Small unit operations in the military involve hundreds of mobile, geographically distributed soldiers and vehicles cooperatively executing fast-paced actions against an unpredictable adversary. Computational support is bandwidth restricted and must use lightweight and portable devices. Currently, the planning decisions are all made by humans, and the plans are not machine understandable.
We implemented the SUO EA as part of a larger system: the Situation Awareness and Information Management (SAIM) system, which distributes timely, consistent situation data to all friendly agents. SAIM uses new technologies to demonstrate a new concept of automated support (described below) in the SUO domain. We assume many small teams of agents (human, vehicles, and eventually robots), separated and dispersed throughout a large space, operating in concert to achieve goals. We assume that each agent has equipment providing robust geolocation (GPS), computing, and communication capabilities. SAIM also assumes an unpredictable adversary, fast-paced action, and a rich population of sensors controlled by cooperating team members.
The key innovations of SAIM, in addition to the EA, are a self-organizing peer-to-peer information architecture and forward fusion and tracking. Fusion of information and tracking is distributed and done close to the source to minimize latency, bandwidth requirements, and ambiguity. Adjudication maintains consistency of distributed databases. The information architecture supports ad hoc information dissemination based on multicast groups centered on mission, geography, or command. Self-elected servers provide the same robustness for information dissemination that the peer-to-peer network brings to the transport layer.
SAIM provides large volumes of geolocation data -- too much information for a human controller to monitor, particularly in high-stress situations. The EA alleviates this problem by using a machine-understandable plan to filter the information from SAIM and alert the user when events threaten the user or the execution of the plan. A plan-aware, situation-aware, action-specific EA can alert appropriately for the situation, thus improving decision making by enabling hands-free operations, reducing the need for human monitoring, increasing the amount of relevant information monitored, and prompting the user when action is required.
The complexities of plans, the number of agents, and the volume of data pose a challenge to existing execution-monitoring techniques. Unlike a lot of AI planning work, particularly in robotics, most actions in our domain are performed by external agents, mostly humans, and the monitor has no access to the state of executing agents. Status information must be obtained from external inputs.
We focus on the problem of alerting human users when the situation requires attention; we assume that the human will modify the plan as needed. This was done for several reasons. First, the users are unwilling to cede decision making to a machine, so we first develop trust by giving useful alerts, a capability well suited for automation if the plan can be represented with enough fidelity, and something that provides obvious value in dealing with the information glut. Second, mistakes can be a matter of life and death, so systems must be verifiably robust before they are given decision-making power. Human decision makers must take imperfect information into account, including reports from sensor networks, other humans, and execution assistants. Third, demonstrating the utility of automated, plan-based monitoring in this large and complex domain is likely to facilitate future acceptance by users of plan-related automation.
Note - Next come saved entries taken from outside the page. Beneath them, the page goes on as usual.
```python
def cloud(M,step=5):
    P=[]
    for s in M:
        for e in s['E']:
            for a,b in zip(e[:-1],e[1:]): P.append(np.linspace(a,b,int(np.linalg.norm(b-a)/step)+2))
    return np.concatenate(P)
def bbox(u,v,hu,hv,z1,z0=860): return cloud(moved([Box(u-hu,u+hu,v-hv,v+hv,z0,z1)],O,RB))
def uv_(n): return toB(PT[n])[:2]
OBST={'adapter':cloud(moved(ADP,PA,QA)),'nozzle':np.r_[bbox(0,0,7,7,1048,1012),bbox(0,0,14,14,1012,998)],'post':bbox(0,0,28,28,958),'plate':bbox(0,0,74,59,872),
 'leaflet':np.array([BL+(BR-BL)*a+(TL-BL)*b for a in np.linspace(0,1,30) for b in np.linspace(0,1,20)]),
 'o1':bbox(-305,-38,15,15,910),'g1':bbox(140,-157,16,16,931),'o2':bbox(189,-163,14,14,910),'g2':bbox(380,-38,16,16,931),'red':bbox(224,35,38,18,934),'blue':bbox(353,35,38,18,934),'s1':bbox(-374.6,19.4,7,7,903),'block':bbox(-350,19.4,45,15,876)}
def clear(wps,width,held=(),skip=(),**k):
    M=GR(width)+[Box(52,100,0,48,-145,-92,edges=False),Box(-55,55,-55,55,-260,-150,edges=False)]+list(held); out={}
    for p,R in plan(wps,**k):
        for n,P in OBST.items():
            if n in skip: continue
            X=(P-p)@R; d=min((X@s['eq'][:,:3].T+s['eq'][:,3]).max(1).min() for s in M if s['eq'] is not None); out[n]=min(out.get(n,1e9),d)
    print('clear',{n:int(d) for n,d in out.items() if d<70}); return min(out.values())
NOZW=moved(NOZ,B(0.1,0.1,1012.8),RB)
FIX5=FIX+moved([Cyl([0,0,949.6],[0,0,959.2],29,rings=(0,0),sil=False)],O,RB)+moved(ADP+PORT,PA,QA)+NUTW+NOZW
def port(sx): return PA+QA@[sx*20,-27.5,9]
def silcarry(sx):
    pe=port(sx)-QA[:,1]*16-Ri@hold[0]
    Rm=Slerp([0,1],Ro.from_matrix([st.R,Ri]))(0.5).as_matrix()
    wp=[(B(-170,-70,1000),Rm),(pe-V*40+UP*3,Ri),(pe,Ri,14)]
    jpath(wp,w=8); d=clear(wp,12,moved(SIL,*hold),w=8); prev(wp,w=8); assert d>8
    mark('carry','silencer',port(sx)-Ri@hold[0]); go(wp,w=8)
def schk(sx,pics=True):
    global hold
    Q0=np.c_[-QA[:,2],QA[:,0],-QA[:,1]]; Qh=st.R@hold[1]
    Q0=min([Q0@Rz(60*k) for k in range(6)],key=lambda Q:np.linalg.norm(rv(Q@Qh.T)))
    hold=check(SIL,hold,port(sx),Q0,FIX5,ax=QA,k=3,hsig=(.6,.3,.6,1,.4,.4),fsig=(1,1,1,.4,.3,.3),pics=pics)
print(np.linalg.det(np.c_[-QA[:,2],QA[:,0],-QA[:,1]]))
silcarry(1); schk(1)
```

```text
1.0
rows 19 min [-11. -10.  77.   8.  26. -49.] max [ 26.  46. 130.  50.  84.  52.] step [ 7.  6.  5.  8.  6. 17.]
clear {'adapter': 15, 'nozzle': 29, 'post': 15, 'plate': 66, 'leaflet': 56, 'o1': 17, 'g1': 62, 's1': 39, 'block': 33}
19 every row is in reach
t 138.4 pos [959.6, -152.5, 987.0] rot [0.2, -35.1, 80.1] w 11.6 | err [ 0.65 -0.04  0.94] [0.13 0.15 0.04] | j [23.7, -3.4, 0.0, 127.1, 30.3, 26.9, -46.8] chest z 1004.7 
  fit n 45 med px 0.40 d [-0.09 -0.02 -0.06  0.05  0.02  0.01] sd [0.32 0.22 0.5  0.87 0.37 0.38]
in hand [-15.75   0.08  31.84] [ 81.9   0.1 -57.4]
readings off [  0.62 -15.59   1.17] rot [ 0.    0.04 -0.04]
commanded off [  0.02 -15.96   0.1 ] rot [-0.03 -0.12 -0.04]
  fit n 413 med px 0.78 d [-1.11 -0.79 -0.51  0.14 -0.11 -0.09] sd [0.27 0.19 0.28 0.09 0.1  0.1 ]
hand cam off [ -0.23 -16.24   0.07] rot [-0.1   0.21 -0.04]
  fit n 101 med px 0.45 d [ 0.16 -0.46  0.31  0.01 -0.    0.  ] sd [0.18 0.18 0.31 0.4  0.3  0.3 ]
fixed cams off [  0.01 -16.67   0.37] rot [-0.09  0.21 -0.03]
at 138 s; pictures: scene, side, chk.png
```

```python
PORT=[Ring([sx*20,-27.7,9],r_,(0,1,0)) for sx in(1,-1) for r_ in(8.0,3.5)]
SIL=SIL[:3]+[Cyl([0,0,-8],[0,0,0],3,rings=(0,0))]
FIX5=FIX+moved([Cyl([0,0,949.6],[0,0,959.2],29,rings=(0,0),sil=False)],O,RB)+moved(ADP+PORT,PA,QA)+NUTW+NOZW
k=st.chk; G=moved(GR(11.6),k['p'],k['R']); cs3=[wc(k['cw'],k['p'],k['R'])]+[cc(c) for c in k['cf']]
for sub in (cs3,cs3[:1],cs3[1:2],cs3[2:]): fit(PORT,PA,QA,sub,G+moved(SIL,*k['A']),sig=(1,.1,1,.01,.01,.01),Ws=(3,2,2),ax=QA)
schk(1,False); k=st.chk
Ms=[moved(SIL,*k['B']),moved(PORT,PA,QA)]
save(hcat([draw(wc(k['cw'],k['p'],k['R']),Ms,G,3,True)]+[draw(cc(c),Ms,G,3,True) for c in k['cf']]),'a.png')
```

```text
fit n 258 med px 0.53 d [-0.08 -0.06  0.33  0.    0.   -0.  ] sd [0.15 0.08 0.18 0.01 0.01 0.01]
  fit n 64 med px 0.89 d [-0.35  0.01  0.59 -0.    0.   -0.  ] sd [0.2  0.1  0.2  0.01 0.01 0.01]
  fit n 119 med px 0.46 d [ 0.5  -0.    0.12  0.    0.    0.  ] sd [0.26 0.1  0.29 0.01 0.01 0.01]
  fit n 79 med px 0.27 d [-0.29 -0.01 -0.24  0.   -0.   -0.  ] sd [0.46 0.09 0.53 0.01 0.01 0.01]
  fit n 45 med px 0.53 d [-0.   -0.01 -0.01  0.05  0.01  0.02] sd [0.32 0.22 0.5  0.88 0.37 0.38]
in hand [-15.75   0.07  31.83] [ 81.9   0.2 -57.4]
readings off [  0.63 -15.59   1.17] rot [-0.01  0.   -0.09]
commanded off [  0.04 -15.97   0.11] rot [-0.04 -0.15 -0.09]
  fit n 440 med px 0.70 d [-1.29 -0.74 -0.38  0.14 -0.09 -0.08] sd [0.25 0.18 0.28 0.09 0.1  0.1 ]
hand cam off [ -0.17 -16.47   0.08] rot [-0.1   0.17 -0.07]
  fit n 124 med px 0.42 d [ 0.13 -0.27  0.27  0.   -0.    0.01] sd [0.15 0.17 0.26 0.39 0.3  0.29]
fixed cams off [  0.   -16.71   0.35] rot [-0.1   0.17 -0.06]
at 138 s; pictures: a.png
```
Execution monitoring requires coordination over multiple echelons (levels in the hierarchy), so that users know what their subordinates are doing. Figure 2 shows the echelons for which we have demonstrated the EA. Multiple agents at each echelon must coordinate fast-paced activities over a wide area in real time. Our task requires the solution of three difficult problems: handling the large volume of incoming information, developing a sufficiently rich plan representation for capturing tactical Army plans, and determining when to alert the user.
As mentioned before, the EA must give only high-value alerts to be useful. For example, once a unit is out of position or late, the system must recognize both the import of this condition and when the situation has changed sufficiently to issue another alert, without issuing too many alerts. Consider the seemingly simple example of a plan specifying that a squad of 10 agents should move to Objective Golf at 0700. What is the location of the squad? An obvious solution is to compute the centroid of each member's location. However, no one is near the centroid if all members are in a large semicircle with the centroid at the center (this situation arises when the squad follows a road around a sweeping curve). If one member is now immobile with his GPS still broadcasting, the centroid may be seriously inaccurate. Does the centroid need to be near Golf, or is one member near Golf sufficient, or must all members be near Golf? It depends on the mission (task) and situation. If the mission is to observe a valley, one member is sufficient, but we might want all members for an attack. Our solution is to use mission-specific algorithms (specified in the mission model described in Section 6.5) for reasoning about the location of units.
The EA must avoid cascading alerts as events get progressively further away from expectations along any of a number of dimensions (such as time, space, and resource availability). In the above example, how close in time to 0700 should the squad be before there is a problem with achieving the plan's objectives? Similarly, how close in distance to Golf? Again, the time and distance thresholds that indicate a problem depend on the mission and situation. A human uses his background world knowledge to quickly determine if a delay affects the plan, but execution aids must have much knowledge encoded to do this. These problems become exacerbated as the plans and missions become more complex. Detecting friendly-fire (fratricide) risks poses even more difficult issues, because there are typically many friendly units in close proximity.